4. Unify useTable with the query builder (React only)
Replace the string-based filter.ts system with the typed query builder:
Before:
useTable(tableDef, where(eq('online', true)))
After:
useTable(tables.user.where(row => row.online.eq(true)))
// or without a filter:
useTable(tables.user)
// with callbacks:
useTable(tables.user.where(row => row.online.eq(true)), {
onInsert: (row) => console.log('Inserted:', row),
})
This deprecates filter.ts (eq, and, or, where from that module) in favor of the query builder's typed expressions. Client-side evaluation for useTable will need to work with BooleanExpr instead of Expr.
5. Add missing ne() to TypeScript
Add ne() to ColumnExpression in query.ts, following the exact same pattern as eq, lt, gt, etc.

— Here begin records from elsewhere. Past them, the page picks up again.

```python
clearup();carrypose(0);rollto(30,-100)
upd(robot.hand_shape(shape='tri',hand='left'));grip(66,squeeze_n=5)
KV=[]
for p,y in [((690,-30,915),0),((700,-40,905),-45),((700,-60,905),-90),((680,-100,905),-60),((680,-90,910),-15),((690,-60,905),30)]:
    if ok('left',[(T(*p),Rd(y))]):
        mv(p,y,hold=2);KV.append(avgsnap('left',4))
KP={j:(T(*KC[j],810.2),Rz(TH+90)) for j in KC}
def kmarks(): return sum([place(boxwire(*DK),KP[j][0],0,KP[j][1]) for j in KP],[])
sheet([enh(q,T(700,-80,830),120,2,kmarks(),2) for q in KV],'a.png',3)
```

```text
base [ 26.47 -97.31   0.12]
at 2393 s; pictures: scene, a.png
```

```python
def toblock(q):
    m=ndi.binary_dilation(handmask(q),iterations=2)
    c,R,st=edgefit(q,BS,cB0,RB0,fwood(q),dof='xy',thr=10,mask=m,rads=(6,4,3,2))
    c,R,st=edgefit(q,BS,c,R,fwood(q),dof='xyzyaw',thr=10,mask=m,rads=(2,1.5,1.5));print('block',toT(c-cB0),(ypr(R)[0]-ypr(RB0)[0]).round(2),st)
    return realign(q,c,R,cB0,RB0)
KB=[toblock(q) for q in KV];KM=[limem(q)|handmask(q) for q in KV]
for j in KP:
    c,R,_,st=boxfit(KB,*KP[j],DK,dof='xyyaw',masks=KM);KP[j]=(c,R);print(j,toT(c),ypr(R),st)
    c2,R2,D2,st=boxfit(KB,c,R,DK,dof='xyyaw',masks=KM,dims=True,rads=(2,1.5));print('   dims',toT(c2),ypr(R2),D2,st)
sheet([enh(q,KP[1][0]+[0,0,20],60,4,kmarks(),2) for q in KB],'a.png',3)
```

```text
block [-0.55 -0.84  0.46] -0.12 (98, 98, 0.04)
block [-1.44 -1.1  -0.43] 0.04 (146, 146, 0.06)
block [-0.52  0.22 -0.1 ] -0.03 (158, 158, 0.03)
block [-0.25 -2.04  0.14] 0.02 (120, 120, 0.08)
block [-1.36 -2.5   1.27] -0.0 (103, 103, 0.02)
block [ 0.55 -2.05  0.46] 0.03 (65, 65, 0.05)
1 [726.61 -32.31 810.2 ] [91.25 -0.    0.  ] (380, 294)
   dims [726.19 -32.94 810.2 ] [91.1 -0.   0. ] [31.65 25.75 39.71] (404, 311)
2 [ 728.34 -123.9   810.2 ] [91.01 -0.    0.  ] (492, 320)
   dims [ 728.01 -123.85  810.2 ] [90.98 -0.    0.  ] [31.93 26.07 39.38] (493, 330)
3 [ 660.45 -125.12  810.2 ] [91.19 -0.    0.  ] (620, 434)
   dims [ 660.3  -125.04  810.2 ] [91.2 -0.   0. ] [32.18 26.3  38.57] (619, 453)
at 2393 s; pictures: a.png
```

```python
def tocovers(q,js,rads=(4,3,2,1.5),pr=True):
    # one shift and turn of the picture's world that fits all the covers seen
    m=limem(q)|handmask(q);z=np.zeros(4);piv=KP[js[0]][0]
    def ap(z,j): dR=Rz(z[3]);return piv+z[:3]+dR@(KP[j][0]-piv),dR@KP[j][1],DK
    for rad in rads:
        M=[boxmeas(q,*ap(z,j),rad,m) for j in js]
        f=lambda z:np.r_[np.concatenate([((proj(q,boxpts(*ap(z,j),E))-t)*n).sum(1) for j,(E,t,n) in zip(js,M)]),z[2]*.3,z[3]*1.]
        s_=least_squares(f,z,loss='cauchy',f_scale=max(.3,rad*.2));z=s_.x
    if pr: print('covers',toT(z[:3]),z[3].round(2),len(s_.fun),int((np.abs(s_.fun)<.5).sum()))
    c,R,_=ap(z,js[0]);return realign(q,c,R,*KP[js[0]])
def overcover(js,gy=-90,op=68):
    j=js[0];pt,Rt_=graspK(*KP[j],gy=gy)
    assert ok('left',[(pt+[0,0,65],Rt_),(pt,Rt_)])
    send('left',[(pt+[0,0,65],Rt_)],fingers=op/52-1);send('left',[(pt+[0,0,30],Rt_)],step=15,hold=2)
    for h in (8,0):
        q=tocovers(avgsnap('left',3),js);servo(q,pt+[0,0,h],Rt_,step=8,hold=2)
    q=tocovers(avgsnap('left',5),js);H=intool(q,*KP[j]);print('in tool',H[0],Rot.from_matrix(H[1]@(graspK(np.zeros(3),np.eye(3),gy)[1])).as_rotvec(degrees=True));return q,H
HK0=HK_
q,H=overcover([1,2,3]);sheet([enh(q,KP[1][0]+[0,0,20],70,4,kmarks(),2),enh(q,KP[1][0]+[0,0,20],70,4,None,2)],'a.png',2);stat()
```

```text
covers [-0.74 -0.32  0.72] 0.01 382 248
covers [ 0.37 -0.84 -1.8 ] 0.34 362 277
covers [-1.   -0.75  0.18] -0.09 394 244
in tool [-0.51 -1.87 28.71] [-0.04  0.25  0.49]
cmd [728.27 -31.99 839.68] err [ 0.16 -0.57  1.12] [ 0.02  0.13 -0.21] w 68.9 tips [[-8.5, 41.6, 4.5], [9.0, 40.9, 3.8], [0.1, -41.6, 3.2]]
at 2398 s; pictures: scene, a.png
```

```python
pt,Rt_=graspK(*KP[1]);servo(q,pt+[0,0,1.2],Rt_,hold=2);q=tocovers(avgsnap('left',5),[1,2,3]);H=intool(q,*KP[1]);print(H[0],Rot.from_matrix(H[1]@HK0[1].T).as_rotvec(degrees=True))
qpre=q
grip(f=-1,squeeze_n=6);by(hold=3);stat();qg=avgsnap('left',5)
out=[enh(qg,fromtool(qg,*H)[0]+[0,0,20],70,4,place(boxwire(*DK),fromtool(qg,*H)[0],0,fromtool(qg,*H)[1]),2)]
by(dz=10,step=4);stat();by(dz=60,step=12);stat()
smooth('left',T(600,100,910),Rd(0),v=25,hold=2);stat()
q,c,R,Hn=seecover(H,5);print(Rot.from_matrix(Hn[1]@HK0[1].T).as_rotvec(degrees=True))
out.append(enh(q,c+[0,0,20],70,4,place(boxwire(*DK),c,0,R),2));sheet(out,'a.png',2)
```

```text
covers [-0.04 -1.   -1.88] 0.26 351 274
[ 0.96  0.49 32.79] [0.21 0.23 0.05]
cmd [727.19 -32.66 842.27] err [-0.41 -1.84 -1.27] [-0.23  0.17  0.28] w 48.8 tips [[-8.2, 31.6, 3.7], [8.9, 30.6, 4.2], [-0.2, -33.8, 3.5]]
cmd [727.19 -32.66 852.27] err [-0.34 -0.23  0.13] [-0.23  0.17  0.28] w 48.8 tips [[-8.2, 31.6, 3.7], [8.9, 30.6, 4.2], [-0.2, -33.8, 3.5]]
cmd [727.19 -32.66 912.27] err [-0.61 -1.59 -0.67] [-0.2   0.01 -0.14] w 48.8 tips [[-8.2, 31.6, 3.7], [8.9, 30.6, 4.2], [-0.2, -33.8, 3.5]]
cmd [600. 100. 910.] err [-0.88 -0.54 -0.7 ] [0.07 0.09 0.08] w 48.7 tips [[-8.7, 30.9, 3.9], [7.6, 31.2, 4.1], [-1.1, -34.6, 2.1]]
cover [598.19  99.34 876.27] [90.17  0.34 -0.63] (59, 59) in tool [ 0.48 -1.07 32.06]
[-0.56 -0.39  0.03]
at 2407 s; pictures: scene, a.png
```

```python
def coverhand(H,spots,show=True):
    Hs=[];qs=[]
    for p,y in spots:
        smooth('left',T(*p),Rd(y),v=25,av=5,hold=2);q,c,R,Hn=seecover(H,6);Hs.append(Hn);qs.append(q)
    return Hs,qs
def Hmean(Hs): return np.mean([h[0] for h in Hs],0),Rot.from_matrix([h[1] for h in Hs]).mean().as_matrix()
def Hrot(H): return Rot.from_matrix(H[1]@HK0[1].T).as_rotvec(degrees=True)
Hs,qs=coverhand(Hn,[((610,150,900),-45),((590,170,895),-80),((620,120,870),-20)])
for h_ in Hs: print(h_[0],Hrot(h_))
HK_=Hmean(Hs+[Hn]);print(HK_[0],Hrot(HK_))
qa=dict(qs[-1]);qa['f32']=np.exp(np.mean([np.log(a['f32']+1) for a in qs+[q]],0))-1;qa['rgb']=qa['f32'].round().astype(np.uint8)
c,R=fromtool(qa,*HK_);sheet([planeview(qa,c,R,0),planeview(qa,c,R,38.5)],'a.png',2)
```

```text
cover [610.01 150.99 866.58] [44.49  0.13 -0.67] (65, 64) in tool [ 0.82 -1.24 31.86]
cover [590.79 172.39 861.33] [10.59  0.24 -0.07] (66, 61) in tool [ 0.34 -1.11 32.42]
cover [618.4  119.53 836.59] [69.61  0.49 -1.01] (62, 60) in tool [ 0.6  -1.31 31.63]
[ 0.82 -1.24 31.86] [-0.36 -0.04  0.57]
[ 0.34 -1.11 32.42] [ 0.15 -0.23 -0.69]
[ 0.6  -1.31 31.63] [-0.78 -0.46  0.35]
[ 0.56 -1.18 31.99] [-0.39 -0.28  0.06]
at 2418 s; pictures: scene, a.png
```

6. Add missing not() to Rust
Add a Not(Box<BoolExpr<T>>) variant to BoolExpr<T> in expr.rs, a .not() method on BoolExpr, and handle it in format_expr.
7. Standardize boolean combinators on method chaining
TypeScript should support method-style and/or on boolean expressions to match Rust:
// Target (method style, consistent with Rust)
row.age.gt(20).and(row.age.lt(30))
// Still supported (standalone functions)
and(row.age.gt(20), row.age.lt(30))
This means BooleanExpr in TypeScript needs .and() and .or() methods. The standalone and()/or() functions can remain as convenience.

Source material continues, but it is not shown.